One might well wish there was a less complex, less expensive alternative.
But there doesn’t seem to be.

If you haven’t yet tried it, "Edit->Paste and March Style" may do what you want. There’s a keyboard shortcut but I don’t have it memorised.

If you’ve already tried it, I apologise for taking your time.

Hope this helps!

Anyone? Bueller?

In Scrivener, select the problem text and assign Format -> List -> None.

Does that help?

(It’s a long thread; forgive me if you already tried that.)

Katherine

You’ve posted a lot of stuff here, so I may be missing something in the skimming…

From what I can tell, you have two separate issues.

First, you are pasting in text, and that text is numbering paragraphs as if it was a numbered outline.
Second, you are compiling the titles (and synopses/other metadata?) as an outline, and that compilation is numbering each entry as an enumerated outline.

It’s going to be very hard to get help if you mix the two issues, as the solutions will be very different and will confuse explanations and back-and-forth discussion about each.
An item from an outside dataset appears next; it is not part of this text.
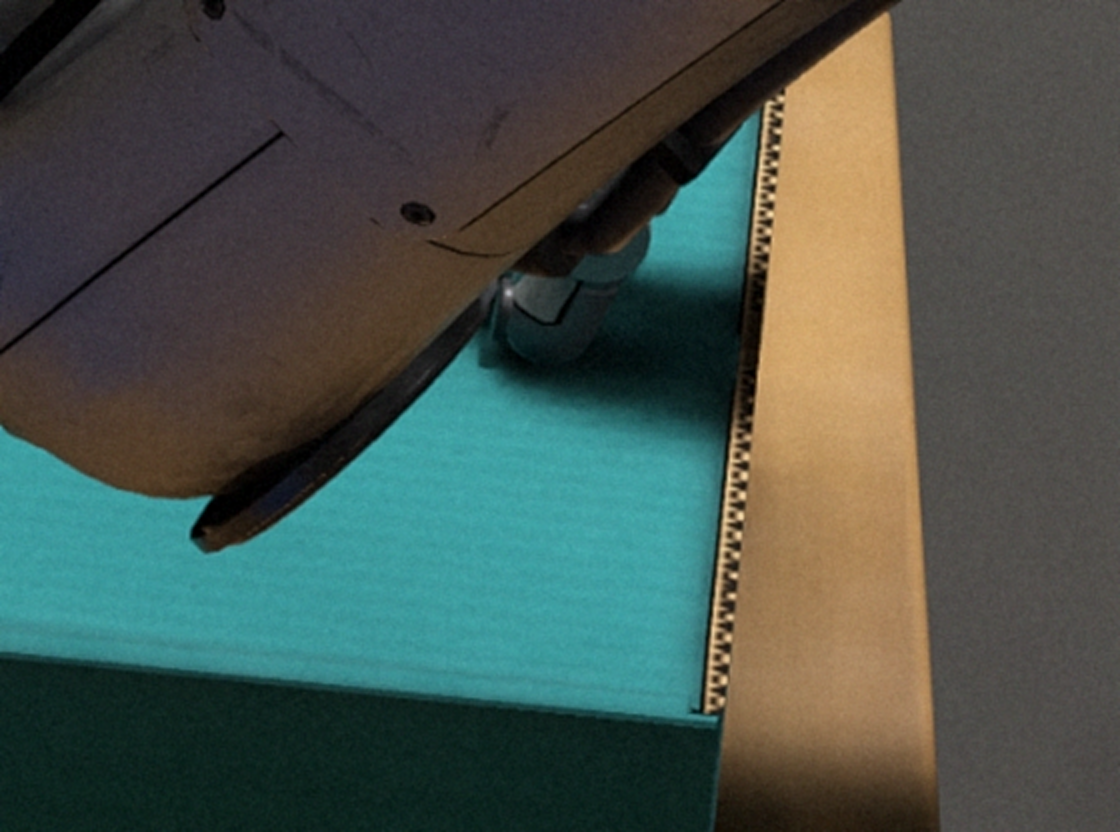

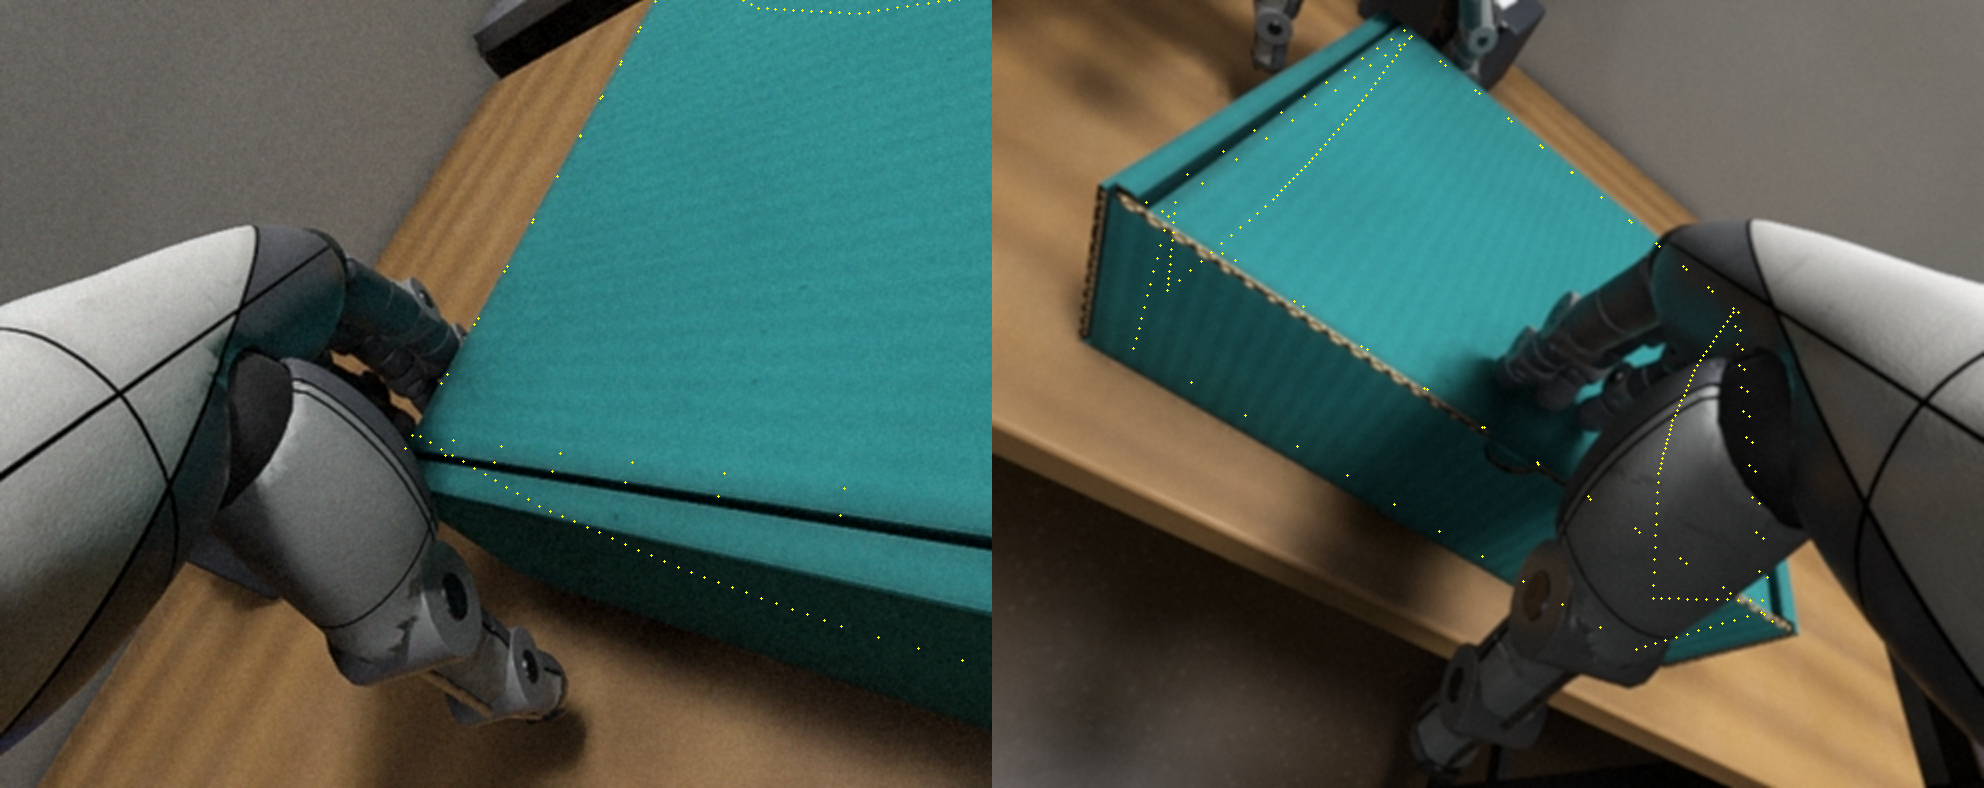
For the first issue, are you sure the original text source wasn’t an enumerated outline to start? If you just delete the numbers, the invisible rich text metadata is still going to say “these paragraphs are numbered automatically”, and pasting them into a rich text editor like Scrivener will trigger it to “re-number” the pasted text from 1, causing those deleted numbers to re-appear.

Is that what you’re seeing when you paste text? It would be helpful know more about the source --what word processor-- for instance. Also, in the source editor, try selecting the problem paragraphs, and then adding outline numbering (in Word, that’s done with the numbered outline button in the toolbar), and then removing the numbering (again, using the same interface that adds automatic numbering).

If you want to also discuss compiling while still sussing out what’s happening with pasted text, I’d suggest starting a new thread devoted to that.